Sunday, June 19, 2011

Why Do Medical Bills Affect Your Credit Scores?

Why Do Medical Bills Affect Your Credit Scores?

Even if you've always managed debt responsibly in the past, future lenders or creditors may deny new applications you submit due to unpaid medical bills that appear on your credit report. Leaving medical bills unpaid has a derogatory effect on your credit scores -- rendering you a much higher lending risk for businesses and threatening your ability to qualify for other goods and services such as insurance, housing and utilities.

Credit Reporting

    Not all medical debts impact your credit scores. If you or your insurance company pay off your medical debt while the account remains with the original health-care provider, the debt will not appear on your report and influence your score. This is true even if you submit payment late. Doctors, hospitals and other health-care service providers rarely, if ever, file direct reports with the credit bureaus.

    If you do not pay your medical debt at all and the health-care provider turns your account over to a third-party agency for collection, however, the account will likely appear on your credit report. Unlike doctors and hospitals, collection agencies report delinquent accounts to the credit bureaus.

Considerations

    Unlike other forms of delinquent debt, unpaid medical bills do not necessarily mean that an individual mismanages debt. Consumers cannot predict when or if they will suffer a medical emergency and, for those without insurance, debts incurred due to medical treatment can prove financially devastating.

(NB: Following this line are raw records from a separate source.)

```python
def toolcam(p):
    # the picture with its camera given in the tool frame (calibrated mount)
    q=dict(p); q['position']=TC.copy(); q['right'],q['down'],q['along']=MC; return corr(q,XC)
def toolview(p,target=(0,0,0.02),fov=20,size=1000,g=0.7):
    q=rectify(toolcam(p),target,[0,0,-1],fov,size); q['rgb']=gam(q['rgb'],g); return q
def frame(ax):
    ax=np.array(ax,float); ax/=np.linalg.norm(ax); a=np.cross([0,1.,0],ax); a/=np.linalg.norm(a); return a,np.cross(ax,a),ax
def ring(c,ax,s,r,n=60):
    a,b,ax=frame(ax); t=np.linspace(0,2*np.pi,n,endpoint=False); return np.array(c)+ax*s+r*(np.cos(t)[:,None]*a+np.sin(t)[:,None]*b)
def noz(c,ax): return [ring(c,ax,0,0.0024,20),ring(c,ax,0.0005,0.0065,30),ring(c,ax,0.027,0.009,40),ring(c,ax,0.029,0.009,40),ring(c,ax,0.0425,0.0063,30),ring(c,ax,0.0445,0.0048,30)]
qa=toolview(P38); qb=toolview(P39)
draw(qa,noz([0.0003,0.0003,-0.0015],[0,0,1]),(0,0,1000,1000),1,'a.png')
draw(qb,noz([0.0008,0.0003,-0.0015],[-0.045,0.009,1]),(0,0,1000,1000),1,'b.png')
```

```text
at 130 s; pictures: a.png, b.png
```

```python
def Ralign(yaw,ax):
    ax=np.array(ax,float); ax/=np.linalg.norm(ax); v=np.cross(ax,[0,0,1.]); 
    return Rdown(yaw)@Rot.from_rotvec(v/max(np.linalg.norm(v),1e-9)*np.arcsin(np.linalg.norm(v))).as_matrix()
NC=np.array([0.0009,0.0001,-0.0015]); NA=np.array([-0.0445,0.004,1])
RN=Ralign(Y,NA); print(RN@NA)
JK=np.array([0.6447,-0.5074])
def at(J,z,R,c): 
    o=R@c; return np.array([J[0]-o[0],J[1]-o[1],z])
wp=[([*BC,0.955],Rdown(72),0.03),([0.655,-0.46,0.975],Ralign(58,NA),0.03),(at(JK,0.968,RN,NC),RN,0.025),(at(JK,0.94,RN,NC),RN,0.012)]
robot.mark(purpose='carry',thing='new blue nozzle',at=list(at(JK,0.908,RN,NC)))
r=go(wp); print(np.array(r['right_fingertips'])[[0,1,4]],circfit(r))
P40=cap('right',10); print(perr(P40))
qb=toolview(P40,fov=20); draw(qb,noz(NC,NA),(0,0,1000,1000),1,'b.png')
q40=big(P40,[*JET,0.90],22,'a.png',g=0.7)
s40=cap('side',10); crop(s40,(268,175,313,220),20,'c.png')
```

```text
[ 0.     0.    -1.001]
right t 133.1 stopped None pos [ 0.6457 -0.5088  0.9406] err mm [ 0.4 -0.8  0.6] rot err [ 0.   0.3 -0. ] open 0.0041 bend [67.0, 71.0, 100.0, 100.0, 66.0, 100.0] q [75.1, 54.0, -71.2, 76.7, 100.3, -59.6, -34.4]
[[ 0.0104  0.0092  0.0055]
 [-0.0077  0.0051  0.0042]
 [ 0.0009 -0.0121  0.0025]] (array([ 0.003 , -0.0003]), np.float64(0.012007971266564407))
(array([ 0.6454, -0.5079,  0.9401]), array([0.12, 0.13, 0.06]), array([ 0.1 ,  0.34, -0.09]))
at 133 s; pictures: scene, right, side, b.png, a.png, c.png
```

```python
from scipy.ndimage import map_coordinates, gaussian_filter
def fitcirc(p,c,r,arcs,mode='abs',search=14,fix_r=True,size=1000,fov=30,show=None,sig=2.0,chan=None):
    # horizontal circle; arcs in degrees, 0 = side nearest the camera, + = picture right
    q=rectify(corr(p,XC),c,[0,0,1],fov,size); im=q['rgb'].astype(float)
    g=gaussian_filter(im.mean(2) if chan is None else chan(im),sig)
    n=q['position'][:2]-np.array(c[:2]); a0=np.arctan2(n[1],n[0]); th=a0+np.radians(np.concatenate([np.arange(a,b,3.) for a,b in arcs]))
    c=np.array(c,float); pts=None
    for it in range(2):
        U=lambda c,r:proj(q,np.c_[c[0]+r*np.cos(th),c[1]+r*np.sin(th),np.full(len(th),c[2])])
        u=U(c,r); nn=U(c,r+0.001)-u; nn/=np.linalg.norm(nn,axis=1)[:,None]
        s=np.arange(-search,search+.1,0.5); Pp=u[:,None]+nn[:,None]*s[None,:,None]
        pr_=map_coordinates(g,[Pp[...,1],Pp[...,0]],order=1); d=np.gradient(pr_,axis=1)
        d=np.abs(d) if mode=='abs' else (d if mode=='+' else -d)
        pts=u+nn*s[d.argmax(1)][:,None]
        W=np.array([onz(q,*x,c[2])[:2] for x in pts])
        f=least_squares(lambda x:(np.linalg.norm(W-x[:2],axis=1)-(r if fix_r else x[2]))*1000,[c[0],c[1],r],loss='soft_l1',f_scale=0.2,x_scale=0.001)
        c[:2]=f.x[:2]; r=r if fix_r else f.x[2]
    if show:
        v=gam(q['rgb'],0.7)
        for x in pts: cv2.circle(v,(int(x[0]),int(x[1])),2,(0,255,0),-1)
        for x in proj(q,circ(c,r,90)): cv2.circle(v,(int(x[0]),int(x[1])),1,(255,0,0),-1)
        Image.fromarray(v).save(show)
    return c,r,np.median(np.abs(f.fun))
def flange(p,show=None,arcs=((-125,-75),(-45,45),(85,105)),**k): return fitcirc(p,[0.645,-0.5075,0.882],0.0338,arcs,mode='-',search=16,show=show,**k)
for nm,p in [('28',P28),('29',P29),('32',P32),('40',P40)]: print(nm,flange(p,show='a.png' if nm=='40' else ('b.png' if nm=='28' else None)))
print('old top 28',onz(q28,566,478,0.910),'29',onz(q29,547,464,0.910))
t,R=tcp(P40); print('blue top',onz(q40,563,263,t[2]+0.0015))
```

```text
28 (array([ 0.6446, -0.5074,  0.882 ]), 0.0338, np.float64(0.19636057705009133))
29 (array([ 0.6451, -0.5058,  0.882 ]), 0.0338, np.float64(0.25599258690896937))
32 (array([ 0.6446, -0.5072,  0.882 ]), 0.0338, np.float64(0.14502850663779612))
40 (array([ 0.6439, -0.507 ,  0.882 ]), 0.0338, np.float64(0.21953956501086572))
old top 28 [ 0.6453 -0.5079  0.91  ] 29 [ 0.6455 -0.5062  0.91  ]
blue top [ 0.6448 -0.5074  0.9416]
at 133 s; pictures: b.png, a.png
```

    Even if a doctor or hospital quotes a patient a cost estimate prior to rendering services, the quote is merely an estimate and may not accurately reflect the cost of treatment. Because consumers cannot always know what their medical care will cost before agreeing to treatment and the fact that treatment in certain situations is not optional, some lenders overlook medical collections -- or assign them lesser importance -- when evaluating applications.

Legal Relief

    The Fair Credit Reporting Act allows all collection accounts, whether paid or unpaid, to remain on an individual's report for seven years. A bill introduced in July 2009 by former U.S. congresswoman Mary Jo Kilroy, the Medical Debt Relief Act, petitions to have medical collections removed from consumer credit reports within 30 days of being paid or settled. As of March 2011, the bill has passed in the House of Representatives but the Senate has yet to vote on the proposal.

Preventing Credit Damage

    Preventing your health-care provider from sending your medical bills to a collection agency is the best way to protect your credit report and prevent credit damage. According to The New York Times, patients should talk to their health-care providers and ask for a discount or negotiate a payment plan. Doing so helps keep the cost of medical care manageable and out of collections.